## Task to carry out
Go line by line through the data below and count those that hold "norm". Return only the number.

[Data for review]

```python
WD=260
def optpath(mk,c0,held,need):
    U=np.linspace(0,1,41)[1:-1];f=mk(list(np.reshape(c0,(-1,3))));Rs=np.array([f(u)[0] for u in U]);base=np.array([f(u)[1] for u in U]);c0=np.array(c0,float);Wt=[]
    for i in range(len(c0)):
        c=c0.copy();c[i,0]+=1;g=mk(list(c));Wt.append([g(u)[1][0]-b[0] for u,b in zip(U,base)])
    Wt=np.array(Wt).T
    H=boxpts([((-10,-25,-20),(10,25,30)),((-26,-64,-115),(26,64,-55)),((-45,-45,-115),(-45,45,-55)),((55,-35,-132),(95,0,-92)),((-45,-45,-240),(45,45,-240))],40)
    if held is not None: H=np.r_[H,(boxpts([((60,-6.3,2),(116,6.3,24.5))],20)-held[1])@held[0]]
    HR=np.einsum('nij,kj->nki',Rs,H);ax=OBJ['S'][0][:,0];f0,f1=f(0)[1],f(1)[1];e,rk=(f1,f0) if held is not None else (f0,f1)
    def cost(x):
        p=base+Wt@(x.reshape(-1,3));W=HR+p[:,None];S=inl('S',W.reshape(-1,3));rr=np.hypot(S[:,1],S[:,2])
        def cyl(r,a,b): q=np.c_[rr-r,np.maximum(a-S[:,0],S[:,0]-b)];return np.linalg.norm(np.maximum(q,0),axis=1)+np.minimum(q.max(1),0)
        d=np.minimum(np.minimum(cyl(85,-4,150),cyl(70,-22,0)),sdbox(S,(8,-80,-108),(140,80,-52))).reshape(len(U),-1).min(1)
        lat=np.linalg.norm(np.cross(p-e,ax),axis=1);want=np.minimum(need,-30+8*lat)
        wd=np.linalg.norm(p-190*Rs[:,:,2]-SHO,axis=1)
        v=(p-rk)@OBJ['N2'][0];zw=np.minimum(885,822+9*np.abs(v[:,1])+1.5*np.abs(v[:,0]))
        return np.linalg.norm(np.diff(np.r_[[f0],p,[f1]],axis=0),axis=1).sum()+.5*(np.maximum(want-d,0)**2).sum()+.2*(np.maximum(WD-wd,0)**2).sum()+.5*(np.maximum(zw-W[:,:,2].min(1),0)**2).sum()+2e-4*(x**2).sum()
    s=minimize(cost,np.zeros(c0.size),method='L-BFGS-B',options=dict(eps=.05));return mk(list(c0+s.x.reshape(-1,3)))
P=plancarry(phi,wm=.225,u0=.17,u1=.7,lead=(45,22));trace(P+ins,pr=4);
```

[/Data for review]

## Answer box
4